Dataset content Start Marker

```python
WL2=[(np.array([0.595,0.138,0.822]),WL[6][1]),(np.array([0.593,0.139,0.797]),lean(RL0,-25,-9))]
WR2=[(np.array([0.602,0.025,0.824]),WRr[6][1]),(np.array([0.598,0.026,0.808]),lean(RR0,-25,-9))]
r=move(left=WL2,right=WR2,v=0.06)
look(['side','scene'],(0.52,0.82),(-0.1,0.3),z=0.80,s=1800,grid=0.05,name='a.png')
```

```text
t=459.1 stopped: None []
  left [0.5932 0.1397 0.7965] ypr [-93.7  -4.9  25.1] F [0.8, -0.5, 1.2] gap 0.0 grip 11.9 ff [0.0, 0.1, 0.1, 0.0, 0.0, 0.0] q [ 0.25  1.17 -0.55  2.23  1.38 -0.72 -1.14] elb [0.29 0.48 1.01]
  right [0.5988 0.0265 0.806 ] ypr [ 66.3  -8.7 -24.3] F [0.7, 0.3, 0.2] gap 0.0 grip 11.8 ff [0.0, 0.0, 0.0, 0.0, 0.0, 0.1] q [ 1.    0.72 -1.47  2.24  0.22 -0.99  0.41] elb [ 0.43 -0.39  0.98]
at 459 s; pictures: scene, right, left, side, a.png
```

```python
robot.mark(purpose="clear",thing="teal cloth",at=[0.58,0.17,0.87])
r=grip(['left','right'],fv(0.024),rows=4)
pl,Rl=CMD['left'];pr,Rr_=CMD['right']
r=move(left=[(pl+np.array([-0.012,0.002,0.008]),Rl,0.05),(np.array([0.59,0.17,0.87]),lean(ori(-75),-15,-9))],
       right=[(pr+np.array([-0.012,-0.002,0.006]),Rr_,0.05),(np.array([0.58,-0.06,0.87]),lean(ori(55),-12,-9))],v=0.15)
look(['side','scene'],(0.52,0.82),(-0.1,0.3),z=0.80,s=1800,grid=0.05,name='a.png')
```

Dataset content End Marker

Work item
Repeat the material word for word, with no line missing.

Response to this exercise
```python
WL2=[(np.array([0.595,0.138,0.822]),WL[6][1]),(np.array([0.593,0.139,0.797]),lean(RL0,-25,-9))]
WR2=[(np.array([0.602,0.025,0.824]),WRr[6][1]),(np.array([0.598,0.026,0.808]),lean(RR0,-25,-9))]
r=move(left=WL2,right=WR2,v=0.06)
look(['side','scene'],(0.52,0.82),(-0.1,0.3),z=0.80,s=1800,grid=0.05,name='a.png')
```

```text
t=459.1 stopped: None []
  left [0.5932 0.1397 0.7965] ypr [-93.7  -4.9  25.1] F [0.8, -0.5, 1.2] gap 0.0 grip 11.9 ff [0.0, 0.1, 0.1, 0.0, 0.0, 0.0] q [ 0.25  1.17 -0.55  2.23  1.38 -0.72 -1.14] elb [0.29 0.48 1.01]
  right [0.5988 0.0265 0.806 ] ypr [ 66.3  -8.7 -24.3] F [0.7, 0.3, 0.2] gap 0.0 grip 11.8 ff [0.0, 0.0, 0.0, 0.0, 0.0, 0.1] q [ 1.    0.72 -1.47  2.24  0.22 -0.99  0.41] elb [ 0.43 -0.39  0.98]
at 459 s; pictures: scene, right, left, side, a.png
```

```python
robot.mark(purpose="clear",thing="teal cloth",at=[0.58,0.17,0.87])
r=grip(['left','right'],fv(0.024),rows=4)
pl,Rl=CMD['left'];pr,Rr_=CMD['right']
r=move(left=[(pl+np.array([-0.012,0.002,0.008]),Rl,0.05),(np.array([0.59,0.17,0.87]),lean(ori(-75),-15,-9))],
       right=[(pr+np.array([-0.012,-0.002,0.006]),Rr_,0.05),(np.array([0.58,-0.06,0.87]),lean(ori(55),-12,-9))],v=0.15)
look(['side','scene'],(0.52,0.82),(-0.1,0.3),z=0.80,s=1800,grid=0.05,name='a.png')
```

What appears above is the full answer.